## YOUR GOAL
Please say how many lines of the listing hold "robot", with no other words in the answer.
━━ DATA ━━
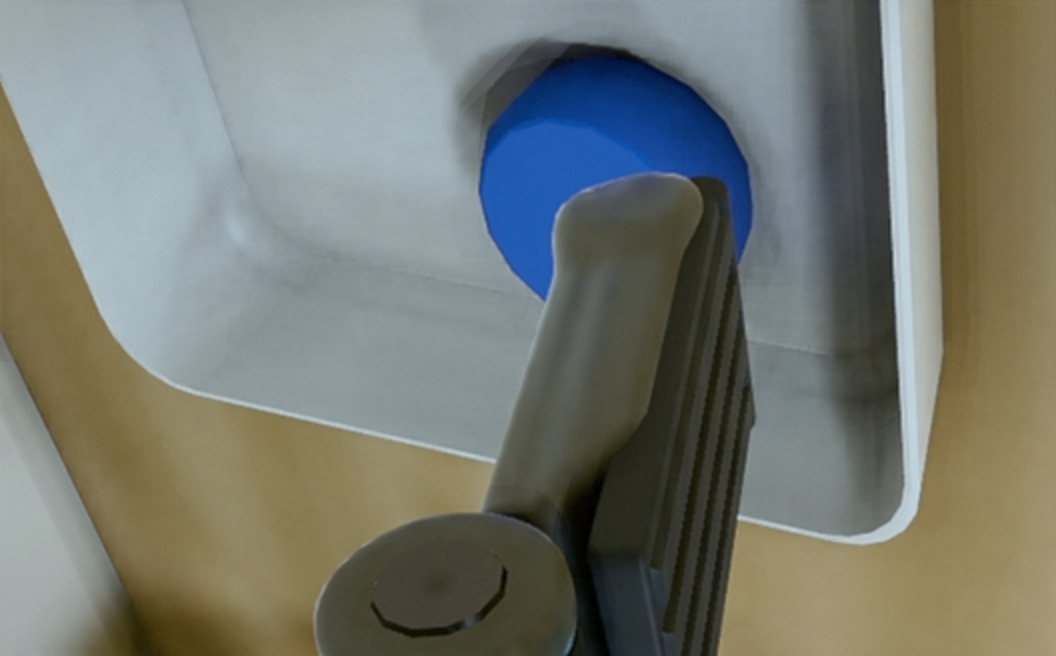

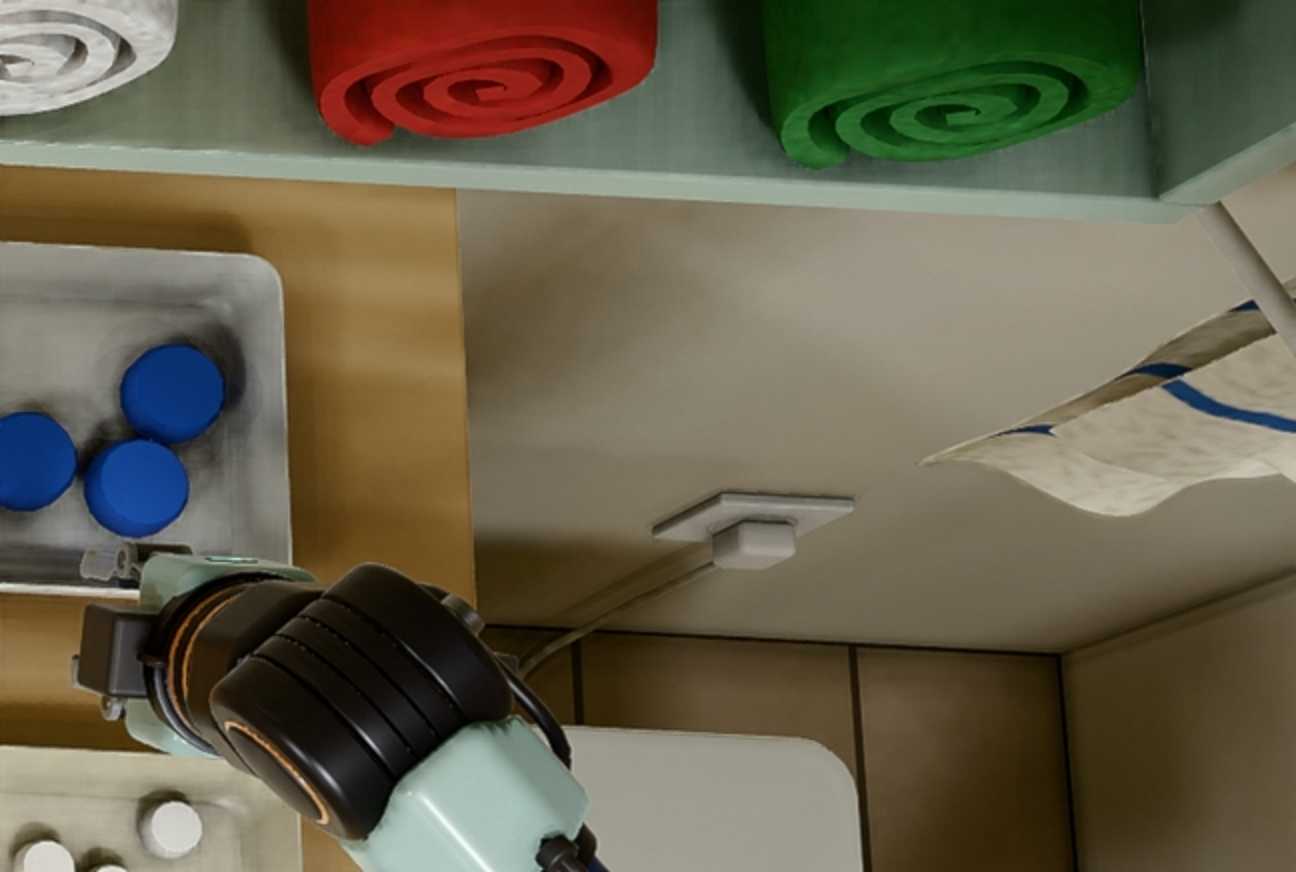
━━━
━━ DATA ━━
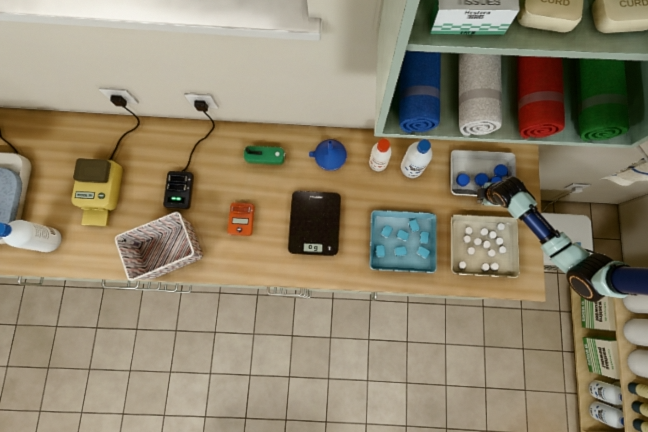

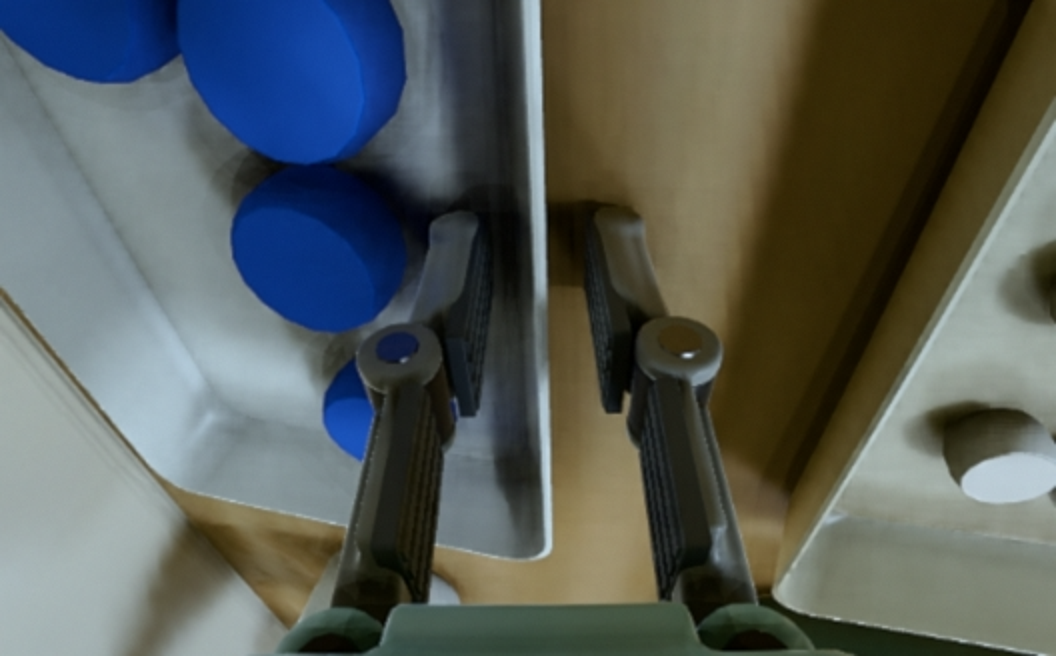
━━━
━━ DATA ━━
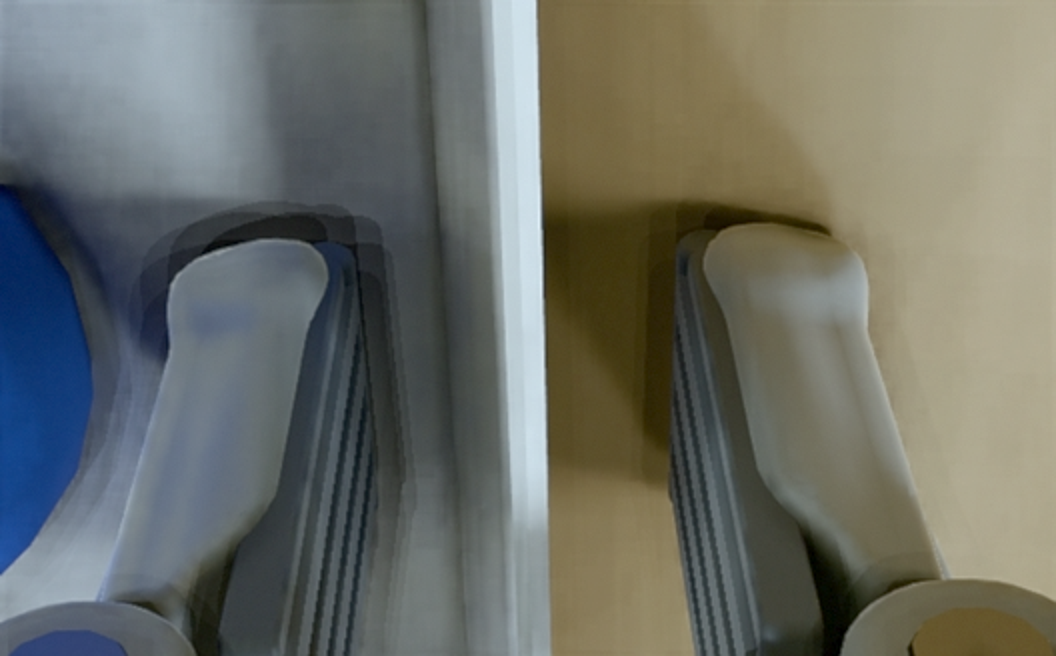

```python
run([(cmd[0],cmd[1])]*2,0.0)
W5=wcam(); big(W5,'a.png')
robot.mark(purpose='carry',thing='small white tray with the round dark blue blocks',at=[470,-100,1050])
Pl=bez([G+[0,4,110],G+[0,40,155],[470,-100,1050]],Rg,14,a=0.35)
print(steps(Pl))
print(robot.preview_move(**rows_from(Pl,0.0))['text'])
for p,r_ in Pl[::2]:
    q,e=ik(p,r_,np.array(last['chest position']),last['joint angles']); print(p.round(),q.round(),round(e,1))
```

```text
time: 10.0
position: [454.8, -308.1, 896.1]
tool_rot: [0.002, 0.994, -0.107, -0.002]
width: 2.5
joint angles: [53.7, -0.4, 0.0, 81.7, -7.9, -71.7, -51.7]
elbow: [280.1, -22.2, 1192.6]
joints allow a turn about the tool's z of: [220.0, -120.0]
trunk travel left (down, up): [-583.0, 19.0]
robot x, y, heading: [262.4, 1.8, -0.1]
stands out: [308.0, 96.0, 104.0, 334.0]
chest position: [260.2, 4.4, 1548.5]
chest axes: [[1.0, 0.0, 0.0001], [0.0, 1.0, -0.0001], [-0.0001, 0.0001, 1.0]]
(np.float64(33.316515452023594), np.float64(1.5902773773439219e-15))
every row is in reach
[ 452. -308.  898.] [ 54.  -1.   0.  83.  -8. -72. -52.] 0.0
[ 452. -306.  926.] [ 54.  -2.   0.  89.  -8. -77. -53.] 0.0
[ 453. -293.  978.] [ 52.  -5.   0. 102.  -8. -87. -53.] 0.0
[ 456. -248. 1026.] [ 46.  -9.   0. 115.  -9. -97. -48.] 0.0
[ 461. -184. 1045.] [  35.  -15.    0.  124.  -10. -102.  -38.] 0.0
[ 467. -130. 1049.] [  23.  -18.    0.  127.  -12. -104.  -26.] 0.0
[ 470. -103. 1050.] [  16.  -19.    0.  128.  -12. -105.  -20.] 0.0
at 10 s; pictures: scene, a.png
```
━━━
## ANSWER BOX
3